Review by Booklist Review
Although Go's English-language debut--thoughtfully translated by Park--is officially recommended for readers ages 10 to 14 years old, this sweet, poignant tale deserves to be appreciated by all audiences, particularly adults with aging parents. Queue the (cathartic) ugly tears, though, and prepare with plenty of tissues. The everlasting love story belongs to Mr. Go Jadong and Ms. Kim Soonim, war orphans who married and had three children, the eldest of whom is Go's father. Go spent every school break with her grandparents, laughingly upholding house rules for toilet paper ("two squares for pee, three for poop"), appreciating silliness ("my grandfather sang me my cartoon theme songs . . . not even close to the original ones on TV"), basking in a "house filled with summer lingering" (power fans, ripe watermelon, afternoon naps). "I loved watching my grandparents being so sweet to each other because my own parents were so busy fighting back home." Grandpa was Grandma's only friend, but Grandpa cared for all--especially those disrespected or dismissed by judgmental strangers.

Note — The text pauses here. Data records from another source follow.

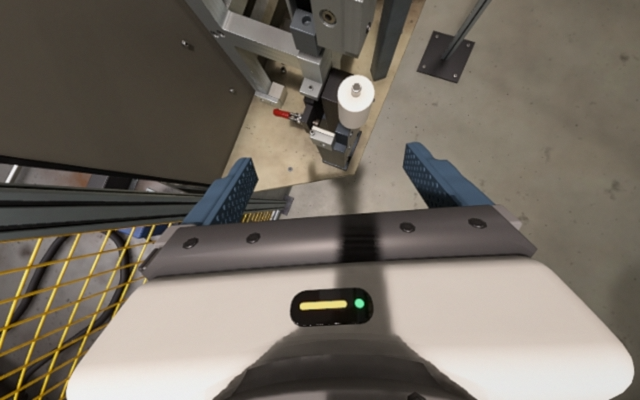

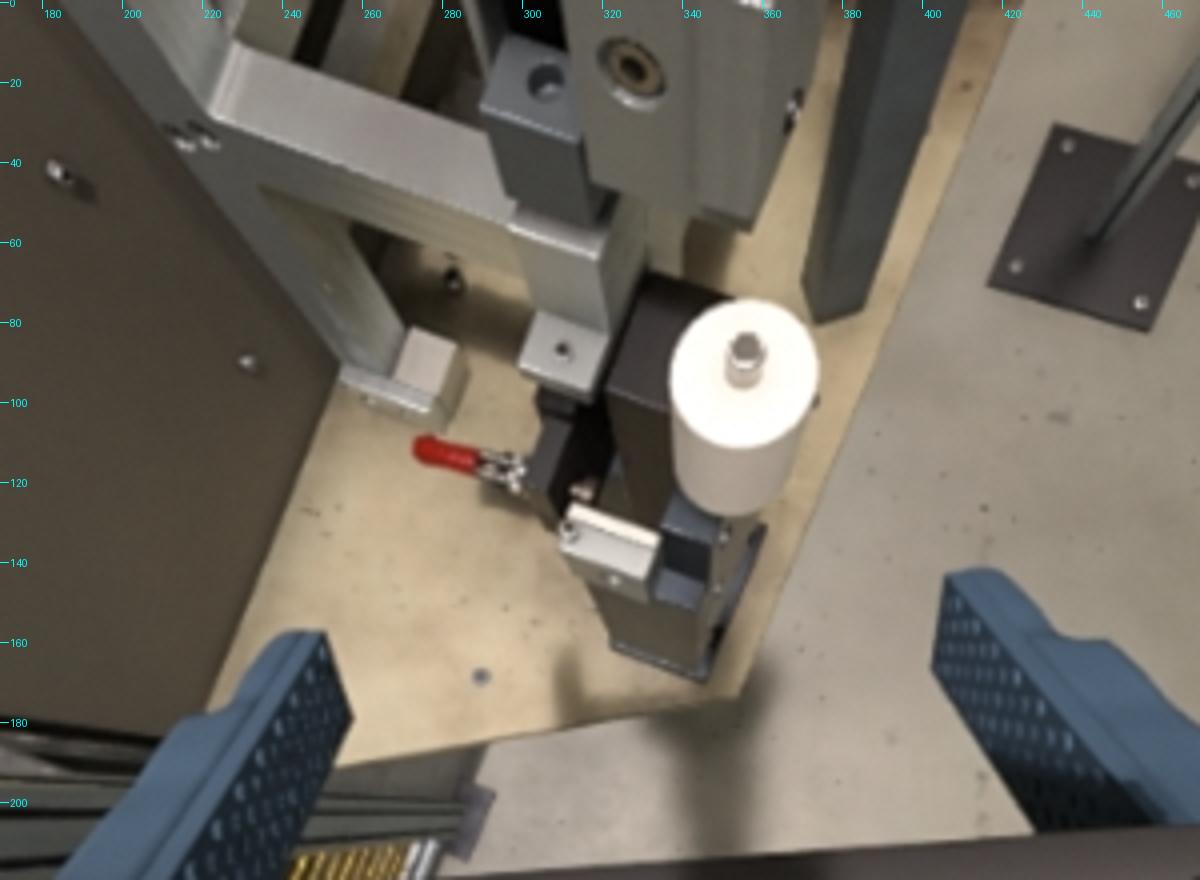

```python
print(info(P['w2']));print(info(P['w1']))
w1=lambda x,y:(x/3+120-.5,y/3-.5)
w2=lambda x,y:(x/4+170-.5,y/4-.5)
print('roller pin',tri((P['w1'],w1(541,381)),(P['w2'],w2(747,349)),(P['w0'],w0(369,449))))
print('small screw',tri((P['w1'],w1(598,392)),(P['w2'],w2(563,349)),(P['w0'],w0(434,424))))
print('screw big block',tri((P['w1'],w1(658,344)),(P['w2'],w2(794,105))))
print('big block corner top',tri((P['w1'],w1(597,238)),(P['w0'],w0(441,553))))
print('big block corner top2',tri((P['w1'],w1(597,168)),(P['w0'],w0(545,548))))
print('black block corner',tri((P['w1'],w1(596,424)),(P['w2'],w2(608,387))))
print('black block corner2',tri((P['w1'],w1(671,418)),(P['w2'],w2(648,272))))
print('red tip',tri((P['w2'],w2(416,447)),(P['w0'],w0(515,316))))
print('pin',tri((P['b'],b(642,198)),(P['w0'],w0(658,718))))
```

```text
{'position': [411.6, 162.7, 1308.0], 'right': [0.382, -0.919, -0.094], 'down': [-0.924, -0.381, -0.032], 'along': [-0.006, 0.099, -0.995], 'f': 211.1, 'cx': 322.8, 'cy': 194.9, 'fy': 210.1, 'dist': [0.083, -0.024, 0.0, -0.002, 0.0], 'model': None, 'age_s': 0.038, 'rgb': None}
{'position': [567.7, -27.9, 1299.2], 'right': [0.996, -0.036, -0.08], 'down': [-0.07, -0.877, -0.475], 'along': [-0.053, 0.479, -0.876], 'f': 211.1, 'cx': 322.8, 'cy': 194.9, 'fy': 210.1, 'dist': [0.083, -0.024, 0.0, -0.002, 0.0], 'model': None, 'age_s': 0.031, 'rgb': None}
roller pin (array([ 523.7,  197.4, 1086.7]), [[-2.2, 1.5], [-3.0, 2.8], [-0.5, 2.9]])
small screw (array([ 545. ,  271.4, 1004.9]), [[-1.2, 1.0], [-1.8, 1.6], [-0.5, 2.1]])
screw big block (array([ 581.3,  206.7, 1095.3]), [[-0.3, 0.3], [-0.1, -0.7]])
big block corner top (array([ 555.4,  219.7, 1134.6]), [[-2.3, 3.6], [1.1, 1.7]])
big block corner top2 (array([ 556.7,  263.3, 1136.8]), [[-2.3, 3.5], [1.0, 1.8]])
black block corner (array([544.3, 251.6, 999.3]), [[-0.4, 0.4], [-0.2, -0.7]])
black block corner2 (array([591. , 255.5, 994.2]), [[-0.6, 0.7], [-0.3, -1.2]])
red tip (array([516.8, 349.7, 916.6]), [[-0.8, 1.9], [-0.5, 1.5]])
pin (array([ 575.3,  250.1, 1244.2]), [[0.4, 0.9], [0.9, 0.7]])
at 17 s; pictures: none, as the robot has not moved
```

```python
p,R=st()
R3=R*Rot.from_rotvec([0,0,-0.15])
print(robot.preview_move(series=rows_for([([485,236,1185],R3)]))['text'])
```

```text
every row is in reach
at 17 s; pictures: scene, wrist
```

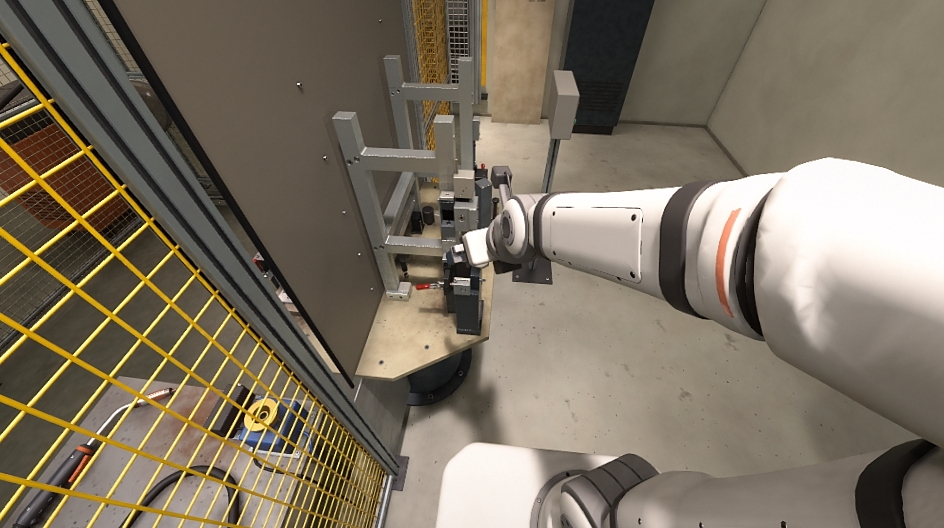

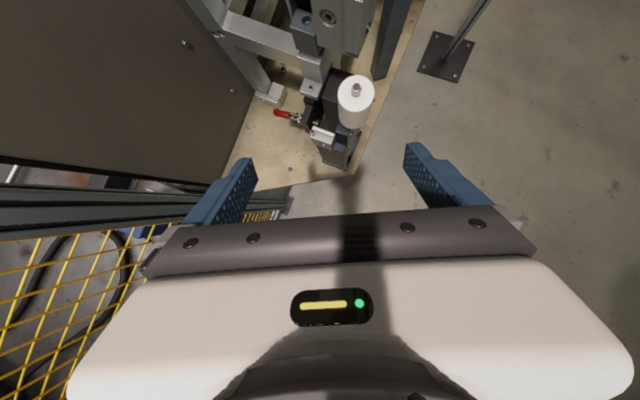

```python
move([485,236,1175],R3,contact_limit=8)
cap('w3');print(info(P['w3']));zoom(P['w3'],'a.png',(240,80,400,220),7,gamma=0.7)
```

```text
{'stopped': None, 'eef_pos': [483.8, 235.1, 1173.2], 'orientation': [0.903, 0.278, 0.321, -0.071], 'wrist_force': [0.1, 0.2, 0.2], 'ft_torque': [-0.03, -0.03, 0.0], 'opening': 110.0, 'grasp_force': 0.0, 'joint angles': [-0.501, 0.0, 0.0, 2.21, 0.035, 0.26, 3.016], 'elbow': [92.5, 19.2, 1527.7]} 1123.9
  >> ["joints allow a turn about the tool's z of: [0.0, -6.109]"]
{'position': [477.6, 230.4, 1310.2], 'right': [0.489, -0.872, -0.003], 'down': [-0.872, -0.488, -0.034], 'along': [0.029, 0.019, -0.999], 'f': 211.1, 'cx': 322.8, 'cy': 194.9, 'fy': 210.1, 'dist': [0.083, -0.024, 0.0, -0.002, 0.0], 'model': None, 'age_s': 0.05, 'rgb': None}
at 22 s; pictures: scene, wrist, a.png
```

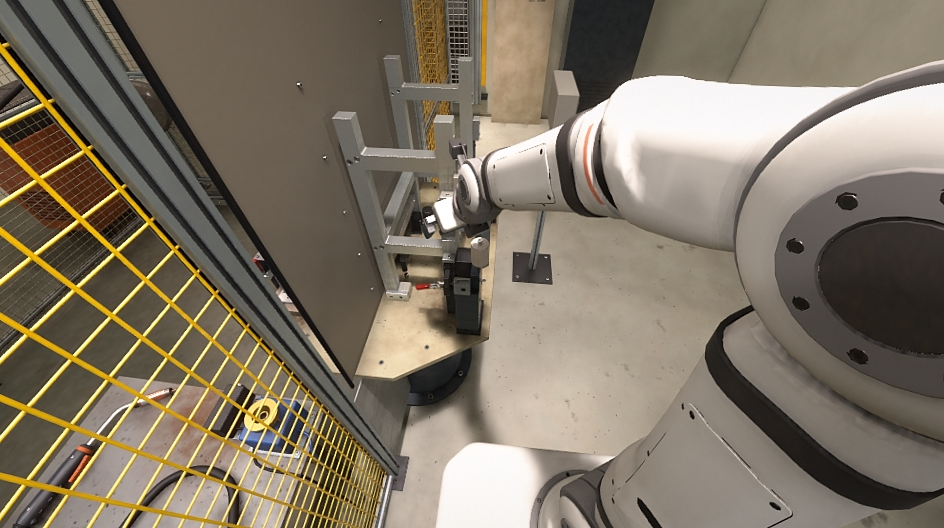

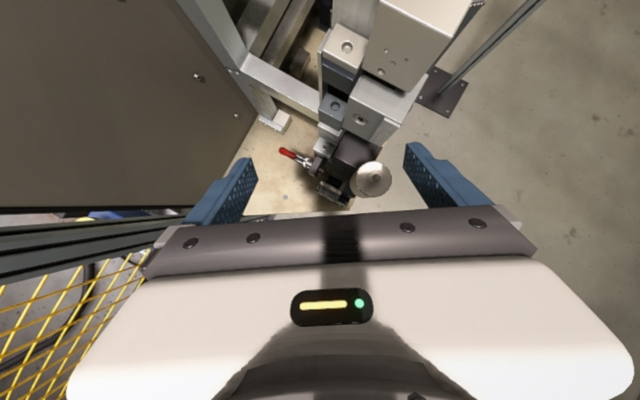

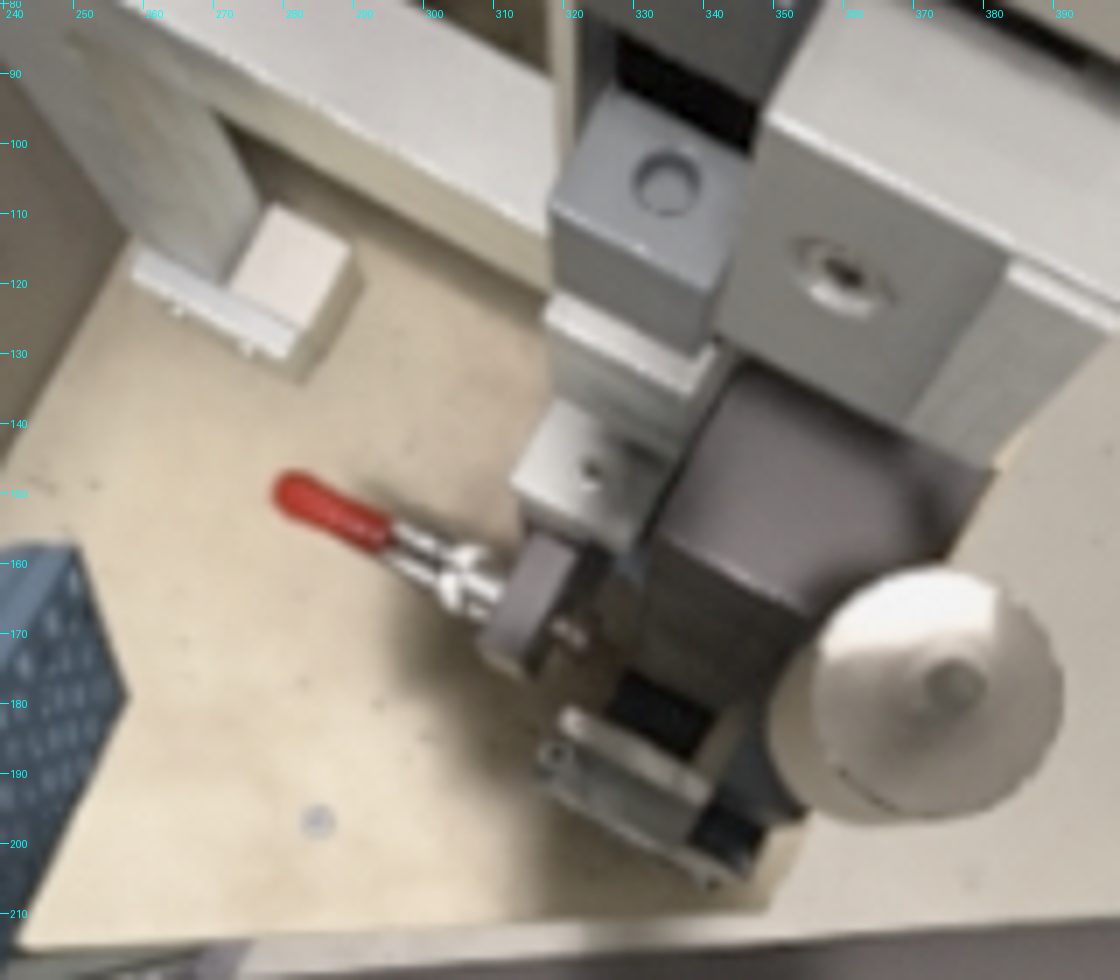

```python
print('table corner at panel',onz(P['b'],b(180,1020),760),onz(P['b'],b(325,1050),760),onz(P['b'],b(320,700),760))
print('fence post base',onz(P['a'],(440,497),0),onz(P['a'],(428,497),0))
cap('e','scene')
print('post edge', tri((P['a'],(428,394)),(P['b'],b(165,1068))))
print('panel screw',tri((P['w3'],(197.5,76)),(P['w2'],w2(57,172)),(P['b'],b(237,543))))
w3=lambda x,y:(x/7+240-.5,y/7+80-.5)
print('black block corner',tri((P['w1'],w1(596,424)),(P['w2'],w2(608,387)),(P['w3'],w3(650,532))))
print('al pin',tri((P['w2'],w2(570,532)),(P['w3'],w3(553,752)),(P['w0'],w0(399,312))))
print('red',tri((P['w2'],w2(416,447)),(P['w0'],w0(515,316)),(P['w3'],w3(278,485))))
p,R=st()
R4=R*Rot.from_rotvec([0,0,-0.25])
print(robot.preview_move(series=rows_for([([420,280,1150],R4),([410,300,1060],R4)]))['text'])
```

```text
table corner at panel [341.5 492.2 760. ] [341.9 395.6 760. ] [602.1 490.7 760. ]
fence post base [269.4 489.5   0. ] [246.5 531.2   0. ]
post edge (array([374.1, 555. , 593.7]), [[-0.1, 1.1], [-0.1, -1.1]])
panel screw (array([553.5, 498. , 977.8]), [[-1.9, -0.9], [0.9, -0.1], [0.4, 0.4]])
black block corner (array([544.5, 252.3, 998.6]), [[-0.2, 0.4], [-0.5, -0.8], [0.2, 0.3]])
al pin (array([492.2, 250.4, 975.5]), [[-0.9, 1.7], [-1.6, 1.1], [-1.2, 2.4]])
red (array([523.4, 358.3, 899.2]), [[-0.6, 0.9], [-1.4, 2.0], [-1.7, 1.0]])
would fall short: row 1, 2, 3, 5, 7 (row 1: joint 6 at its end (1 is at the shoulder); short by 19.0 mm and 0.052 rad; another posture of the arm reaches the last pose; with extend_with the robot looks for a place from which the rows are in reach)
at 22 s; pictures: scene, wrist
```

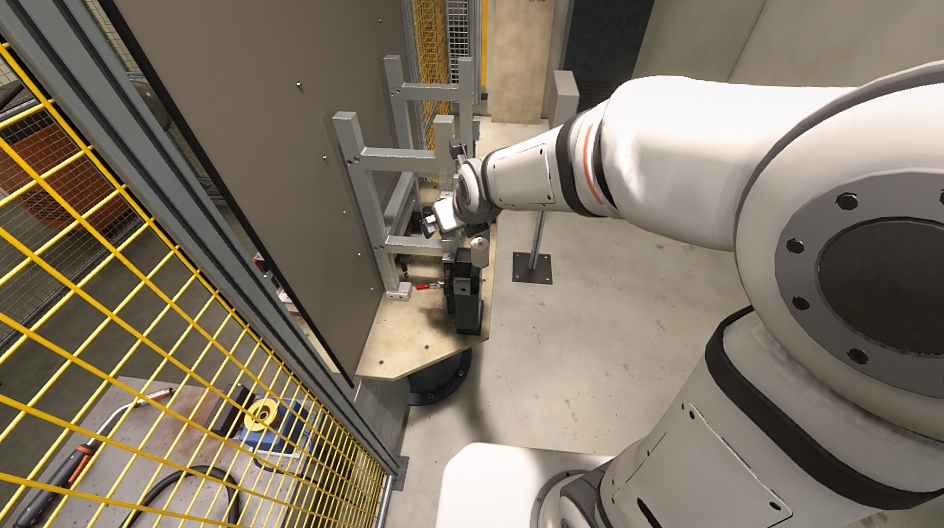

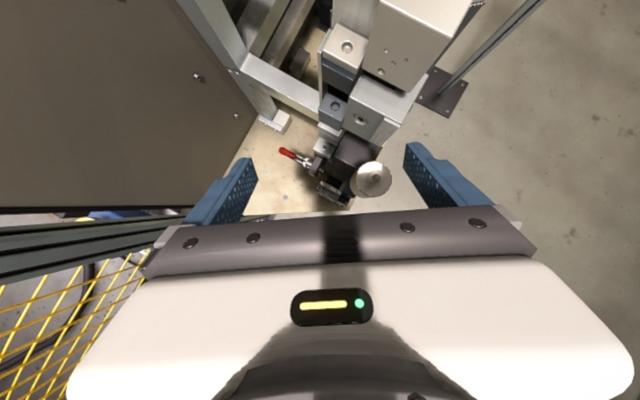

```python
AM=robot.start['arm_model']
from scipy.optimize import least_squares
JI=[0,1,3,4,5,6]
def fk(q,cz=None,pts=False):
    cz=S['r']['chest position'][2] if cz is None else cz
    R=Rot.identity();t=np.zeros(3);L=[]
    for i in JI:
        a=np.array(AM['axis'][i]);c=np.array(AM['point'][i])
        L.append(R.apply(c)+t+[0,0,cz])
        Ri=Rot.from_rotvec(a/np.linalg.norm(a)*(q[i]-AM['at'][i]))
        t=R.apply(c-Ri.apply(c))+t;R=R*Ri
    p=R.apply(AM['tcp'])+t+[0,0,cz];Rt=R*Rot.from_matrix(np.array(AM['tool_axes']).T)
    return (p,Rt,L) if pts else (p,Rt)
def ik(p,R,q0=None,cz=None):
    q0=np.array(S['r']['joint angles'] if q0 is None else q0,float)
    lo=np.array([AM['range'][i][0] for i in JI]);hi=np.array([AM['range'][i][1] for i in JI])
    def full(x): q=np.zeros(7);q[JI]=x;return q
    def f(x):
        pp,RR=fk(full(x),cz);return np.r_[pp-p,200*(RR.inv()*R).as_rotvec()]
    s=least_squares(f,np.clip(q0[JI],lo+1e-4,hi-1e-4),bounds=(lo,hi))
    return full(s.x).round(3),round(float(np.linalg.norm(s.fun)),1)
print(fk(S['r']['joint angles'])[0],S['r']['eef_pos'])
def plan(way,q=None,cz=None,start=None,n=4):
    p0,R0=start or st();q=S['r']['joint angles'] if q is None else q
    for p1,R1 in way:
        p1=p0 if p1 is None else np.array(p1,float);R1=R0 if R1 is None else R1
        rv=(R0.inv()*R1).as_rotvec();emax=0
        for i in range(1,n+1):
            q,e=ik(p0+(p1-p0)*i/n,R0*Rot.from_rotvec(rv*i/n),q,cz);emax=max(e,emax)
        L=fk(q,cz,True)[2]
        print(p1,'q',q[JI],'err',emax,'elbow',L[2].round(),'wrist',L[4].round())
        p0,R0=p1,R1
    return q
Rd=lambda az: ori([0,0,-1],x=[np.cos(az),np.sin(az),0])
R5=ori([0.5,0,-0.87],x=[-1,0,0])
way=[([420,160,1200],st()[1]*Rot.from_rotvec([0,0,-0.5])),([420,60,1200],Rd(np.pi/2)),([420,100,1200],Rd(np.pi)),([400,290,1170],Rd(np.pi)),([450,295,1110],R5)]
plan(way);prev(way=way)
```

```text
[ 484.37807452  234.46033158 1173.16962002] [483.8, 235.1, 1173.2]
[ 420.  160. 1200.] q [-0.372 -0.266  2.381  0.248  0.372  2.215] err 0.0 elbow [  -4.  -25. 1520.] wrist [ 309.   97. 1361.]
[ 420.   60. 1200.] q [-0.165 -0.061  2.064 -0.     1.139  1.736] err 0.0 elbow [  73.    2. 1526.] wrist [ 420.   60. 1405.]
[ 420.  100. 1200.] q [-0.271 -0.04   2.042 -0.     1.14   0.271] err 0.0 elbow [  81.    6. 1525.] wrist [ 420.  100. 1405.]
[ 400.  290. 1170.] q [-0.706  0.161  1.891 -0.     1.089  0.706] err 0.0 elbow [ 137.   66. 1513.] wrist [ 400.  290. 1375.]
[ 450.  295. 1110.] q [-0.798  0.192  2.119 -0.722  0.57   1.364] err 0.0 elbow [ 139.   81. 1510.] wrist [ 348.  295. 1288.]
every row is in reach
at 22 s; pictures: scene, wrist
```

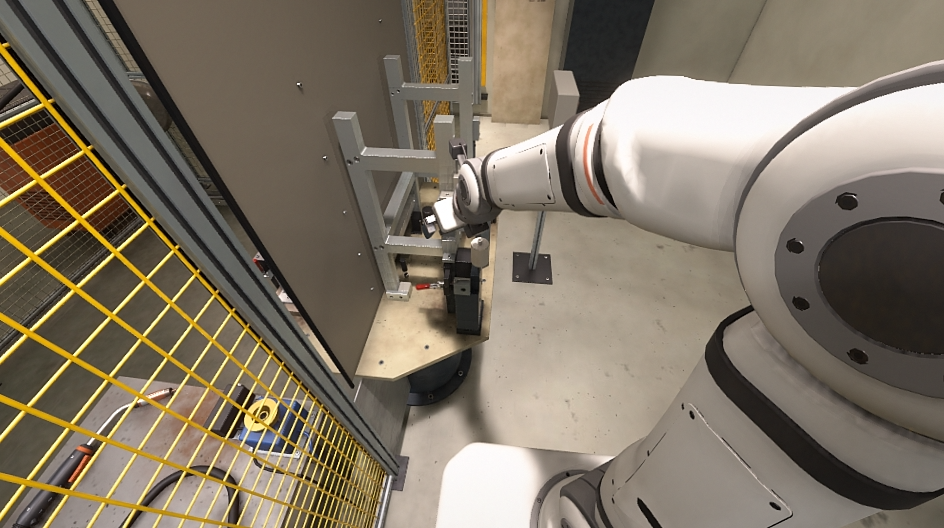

But the joy fades when Grandpa dies; Grandma loses her voice and over two long, lonely decades, gradually shrinks away. Their posthumous reunion near book's end proves heartbreakingly glorious. Go gently illustrates her stupendously affecting narrative in mostly black-and-white, with and without panels, with soft overlays of mostly pastels, making the few pages with bright colors utterly spectacular.
From Booklist, Copyright (c) American Library Association. Used with permission.
Review by Publisher's Weekly Review
A child's unconditional love for their tender, quirky grandparents pivots into a bittersweet coming-of-age narrative in Go's delicate and raw autobiographical tale. The bespectacled narrator spends school vacations at their grandparents' home where simple pleasures--sitting in front of a fan, eating watermelon--prevail. Observing Grandfather's gentleness toward his small, shy wife, the child recalls, "I think I loved watching my grandparents being so sweet to each other because my own parents were so busy fighting back home." Grandfather's premature death of lung cancer prompts Grandma to withdraw emotionally; the now-older narrator tries to take his place, eventually witnessing the physical manifestations of her declining health. Crisp-edged cartoon-style illustrations rendered with loose pencil sketches give the work a handmade feel that parallels the tone of events: full pages of a sunny, colored-pencil childhood darken to smudged graphite comic-strip panels as Grandma's health worsens. Go's focus on scatological details, such as the couples' toilet paper rule of "two squares for pee, three for poop," presages Grandma's later incontinence, which is handled with compassion by her grandchild. It's a meditative graphic novel that twines the joys of living and the pain of loss into one indistinguishable braid. All characters cue as East Asian. Ages 10--14. (Mar.)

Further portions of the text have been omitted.